Al centro dell’incontro di domenica alle 17.30 al teatro Verdi di Gorizia con relatore Mario Isnenghi, docente emerito di storia contemporanea all’università Ca’ Foscari, ci sarà una riflessione sulla “vittoria mutilata” riferita alla Grande Guerra. «Trovo sorprendente il fatto che l’Italia, che non aveva mai vinto un conflitto come quello, non si sia tenuta stretta la vittoria ma ci abbia sputato su, dichiarandola, appunto, “mutilata”: invece di tenersi caro il successo, lo ha sminuito, sporcato. Per me - afferma Isnenghi - è un fatto stranissimo, psicologicamente e politicamente suicida».

“1918: come vincere la guerra e perdere la pace”, questo il titolo dell’appuntamento, rientra nelle “Lezioni di storia a teatro” organizzate con ingresso libero da Isonzo Soca, Fondazione Carigo, Transmedia e Il Piccolo. A parlare per primo di “vittoria mutilata” è stato il Vate, Gabriele D’Annunzio. «Lui e quelli come lui, ossia i nazionalisti in senso lato, non pensavano in termini di liberazioni di Trento, Trieste e, naturalmente, di Gorizia - dice Isnenghi - ma pensavano in chiave di spinta espansionistica: qualsiasi conquista, insomma, non sarebbe bastata e la guerra non avrebbe mai avuto una fine. Non a caso, negli anni, l’interventismo nazionalista ha finito per prevalere sull’interventismo democratico. E lo vediamo dal fatto che i nazionalisti da subito, ma sempre più esplicitamente tra il ’17 e il ’19, si sono dimostrati più interessati a “occupare” Bolzano che a “liberare” Trento e Trieste. Inoltre, nell’Italia di quegli anni troviamo due linee: a favore e contro gli slavi. Per D’Annunzio, l’Adriatico è nostro (Mare nostrum) mentre Borgese e in parte anche Ojetti si dicono mazziniani e, come tali, amici degli slavi».

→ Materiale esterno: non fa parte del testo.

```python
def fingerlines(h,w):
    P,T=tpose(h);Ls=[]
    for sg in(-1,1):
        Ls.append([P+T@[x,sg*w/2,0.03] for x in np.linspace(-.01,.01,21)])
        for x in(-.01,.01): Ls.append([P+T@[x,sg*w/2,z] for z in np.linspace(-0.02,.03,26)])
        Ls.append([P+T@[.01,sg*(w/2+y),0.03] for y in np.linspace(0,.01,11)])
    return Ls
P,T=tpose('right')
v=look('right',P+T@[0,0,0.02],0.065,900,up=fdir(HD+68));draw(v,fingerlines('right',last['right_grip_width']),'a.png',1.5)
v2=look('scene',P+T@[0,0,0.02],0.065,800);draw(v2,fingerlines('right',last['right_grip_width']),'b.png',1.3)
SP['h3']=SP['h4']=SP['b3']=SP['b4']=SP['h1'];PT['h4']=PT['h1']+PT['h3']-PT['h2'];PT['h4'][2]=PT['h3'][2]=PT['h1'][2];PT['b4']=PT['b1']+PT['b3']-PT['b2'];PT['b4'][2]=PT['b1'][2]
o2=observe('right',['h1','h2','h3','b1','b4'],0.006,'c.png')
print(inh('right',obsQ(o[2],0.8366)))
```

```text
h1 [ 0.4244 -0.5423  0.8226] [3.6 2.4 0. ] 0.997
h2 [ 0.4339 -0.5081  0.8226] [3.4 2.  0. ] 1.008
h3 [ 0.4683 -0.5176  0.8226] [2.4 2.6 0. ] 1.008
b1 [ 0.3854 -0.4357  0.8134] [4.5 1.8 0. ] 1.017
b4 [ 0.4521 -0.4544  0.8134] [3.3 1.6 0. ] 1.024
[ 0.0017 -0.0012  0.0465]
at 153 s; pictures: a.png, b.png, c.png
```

Per Isnenghi, quella della “vittoria mutilata” non è solo una questione terminologica. «Si tratta di una definizione che ha portato a gravi danni politici e psicologici - afferma lo storico -. Politici perché ha spianato la strada a una destra protofascista, psicologici per una gratificazione rovinata sul nascere dopo centinaia di migliaia di morti e di feriti e un gigantesco sforzo collettivo, comunque ciascuno la pensasse sull’entrata in guerra dell’Italia». Ancora Isnenghi: «Naturalmente, questo implica un riferimento privilegiato alle critiche da destra, mentre non mancavano di certo le critiche alla guerra di sinistra, come testimoniato dalla clamorosa vittoria dei socialisti nelle elezioni del novembre del ‘19».